Divergência maior torna mais difícil acordo climático


Há anos este fórum de negociação opõe os países desenvolvidos, mais industrializados e com um histórico de emissões, ao mundo em desenvolvimento. Os países ricos, à exceção dos Estados Unidos, têm compromissos obrigatórios de corte nas suas emissões de gases-estufa previstas no Protocolo de Kyoto. Os países em desenvolvimento só têm metas voluntárias – essa é uma diferença fundamental e sempre definiu dois eixos políticos nos encontros de clima. Em Doha pode ser diferente.

 

Os países-ilha e as nações mais pobres do mundo formam alianças próprias, mas sempre negociaram dentro do grande bloco dos países em desenvolvimento, conhecido por G-77+China, e que reúne mais de uma centena de nações tão diversas como Haiti ou Índia. Mas na Rio+20, a conferência das Nações Unidas sobre desenvolvimento sustentável que aconteceu em junho, no Rio, as pequenas ilhas e muitos países africanos defenderam propostas da União Europeia.

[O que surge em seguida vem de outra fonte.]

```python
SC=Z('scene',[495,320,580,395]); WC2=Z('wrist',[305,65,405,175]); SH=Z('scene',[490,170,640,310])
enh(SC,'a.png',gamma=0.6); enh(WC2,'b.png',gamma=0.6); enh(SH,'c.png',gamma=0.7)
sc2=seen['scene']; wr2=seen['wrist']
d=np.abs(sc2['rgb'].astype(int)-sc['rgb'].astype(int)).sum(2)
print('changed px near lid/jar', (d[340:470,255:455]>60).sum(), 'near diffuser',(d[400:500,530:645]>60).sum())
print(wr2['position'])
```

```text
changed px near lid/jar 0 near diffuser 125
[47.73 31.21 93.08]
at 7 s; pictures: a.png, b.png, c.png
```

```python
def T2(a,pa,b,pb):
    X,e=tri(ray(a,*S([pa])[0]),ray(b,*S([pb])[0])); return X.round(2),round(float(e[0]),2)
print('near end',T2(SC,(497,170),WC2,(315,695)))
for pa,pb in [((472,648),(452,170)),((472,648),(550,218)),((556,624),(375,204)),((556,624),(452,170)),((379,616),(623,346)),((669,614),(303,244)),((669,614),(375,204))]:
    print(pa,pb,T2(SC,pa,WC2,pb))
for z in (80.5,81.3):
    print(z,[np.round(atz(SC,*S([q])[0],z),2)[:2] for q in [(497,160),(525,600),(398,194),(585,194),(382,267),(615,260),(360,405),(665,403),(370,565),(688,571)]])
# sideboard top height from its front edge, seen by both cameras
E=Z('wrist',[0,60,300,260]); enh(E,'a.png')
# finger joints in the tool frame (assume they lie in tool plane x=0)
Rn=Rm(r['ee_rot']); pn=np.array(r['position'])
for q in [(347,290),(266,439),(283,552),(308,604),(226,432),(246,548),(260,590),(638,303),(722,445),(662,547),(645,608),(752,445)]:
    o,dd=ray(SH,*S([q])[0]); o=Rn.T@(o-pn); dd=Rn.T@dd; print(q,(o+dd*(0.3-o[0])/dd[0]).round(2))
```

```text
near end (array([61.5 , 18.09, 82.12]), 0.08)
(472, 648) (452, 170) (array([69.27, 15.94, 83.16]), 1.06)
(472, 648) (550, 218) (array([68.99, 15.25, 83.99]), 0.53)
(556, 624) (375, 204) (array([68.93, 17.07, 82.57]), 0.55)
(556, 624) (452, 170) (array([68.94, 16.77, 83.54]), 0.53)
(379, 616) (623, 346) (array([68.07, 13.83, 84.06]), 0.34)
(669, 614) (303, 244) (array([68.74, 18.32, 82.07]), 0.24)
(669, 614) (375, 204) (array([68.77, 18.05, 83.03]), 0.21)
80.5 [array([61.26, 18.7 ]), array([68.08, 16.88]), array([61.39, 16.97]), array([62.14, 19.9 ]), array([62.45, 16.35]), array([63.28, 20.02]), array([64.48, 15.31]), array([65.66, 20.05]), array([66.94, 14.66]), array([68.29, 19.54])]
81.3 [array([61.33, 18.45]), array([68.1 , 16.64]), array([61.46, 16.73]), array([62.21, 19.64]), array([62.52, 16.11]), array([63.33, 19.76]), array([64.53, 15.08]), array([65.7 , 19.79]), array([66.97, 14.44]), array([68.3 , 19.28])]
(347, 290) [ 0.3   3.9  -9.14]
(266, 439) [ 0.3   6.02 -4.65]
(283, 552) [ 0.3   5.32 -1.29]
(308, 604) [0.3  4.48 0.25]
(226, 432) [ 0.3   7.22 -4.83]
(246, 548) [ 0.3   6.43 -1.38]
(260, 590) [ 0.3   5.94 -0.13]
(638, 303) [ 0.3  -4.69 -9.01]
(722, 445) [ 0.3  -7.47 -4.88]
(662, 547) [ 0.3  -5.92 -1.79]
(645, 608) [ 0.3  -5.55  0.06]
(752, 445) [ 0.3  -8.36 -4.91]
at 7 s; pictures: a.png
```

A mais famosa delas era a de transformar o Programa das Nações Unidas para o Meio Ambiente (Pnuma), em uma agência ambiental mundial – ideia que saiu derrotada por pressão dos EUA com apoio (ou omissão) de China, Índia e Brasil, por exemplo.

 

Esse novo contorno de alianças pode ressurgir em Doha. As pequenas ilhas são os países mais afetados pela mudança do clima. Já sofrem com o avanço do mar sobre seus territórios. Costumam pedir que os países emissores façam cortes mais ambiciosos e mais rápidos de gases-estufa. Defendem, por exemplo, que a CoP-18 comece a negociar o novo acordo climático internacional, que tem que estar pronto em 2015 – ideia que economias emergentes como Índia, China, Brasil e África do Sul não defendem para o encontro no Qatar.

 

Os emergentes querem que os desenvolvidos se comprometam, em Doha, com metas mais ambiciosas de cortes de emissão para o segundo período do Protocolo de Kyoto, a partir de 2013.

 

Para fazer frente a essa aliança entre países-ilha, nações mais pobres do mundo e União Europeia, um novo grupo com cerca de 35 nações ganha força dentro do G-77+China. Reúne Índia e China, Arábia Saudita, Sudão, Egito, Argentina e Malásia entre outros e se chama "Like Minded Group" (algo como "grupo que pensa da mesma forma"). É uma aliança política para o novo tratado climático internacional, que deve começar a funcionar em 2020. Brasil e África do Sul não fazem parte deste bloco.

 

"O G-77+China saiu muito fortalecido da Rio+20 e está muito unido para a CoP-18", disse ao Valor o chefe dos negociadores brasileiros, embaixador André Corrêa do Lago. "Mas, claro, como sempre há opiniões divergentes sobre certas questões", reconhece.

 

Doha mostrará, também, que há muitas divergências no bloco dos países desenvolvidos. Os EUA, por exemplo, estão fora de Kyoto, deixando sozinha a União Europeia. Japão, Nova Zelândia e Rússia estavam dentro do primeiro período de compromissos de Kyoto, de 2008 a 2012. E de acordo com todas as regras que definem compensações de emissões entre países, licenças para emitir e créditos de carbono. Agora será diferente.

 

A pauta principal do encontro em Doha é definir o segundo período do Protocolo de Kyoto: seu prazo – de 2013 a 2017 ou de 2013 a 2020 -, quais países ricos estarão dentro e quanto irão cortar. Mas o Japão, a Nova Zelândia e a Rússia não devem fazer parte dessa nova fase. A União Europeia, a Noruega, a Suíça e a Austrália, por sua vez, já se comprometeram com o novo período de Kyoto. O Canadá estava dentro do Protocolo no início, mas desistiu no meio do caminho. Ou seja, aqui também há muitas divisões. Antes havia os países ricos dentro de Kyoto e os EUA fora. Agora não é mais assim.

 

Os negociadores sentirão, em Doha, pressão de ambientalistas e também de entidades empresariais, que querem cenários mais claros. "Doha tem que definir, no mínimo, uma agenda de trabalho que viabilize o que os cientistas recomendam e como chegaremos a 2015", diz Carlos Rittl, coordenador do programa de clima e energia do WWF-Brasil, mencionando a data em que o acordo global deve estar fechado.

 

Segundo ele, os governos deveriam definir, em Doha, qual a natureza do instrumento que será negociado – um protocolo ou um acordo, por exemplo – e um calendário claro para 2013. "Estamos caminhando para um mundo com aquecimento de 4°C", diz. "É hora de conseguirmos evitar isso."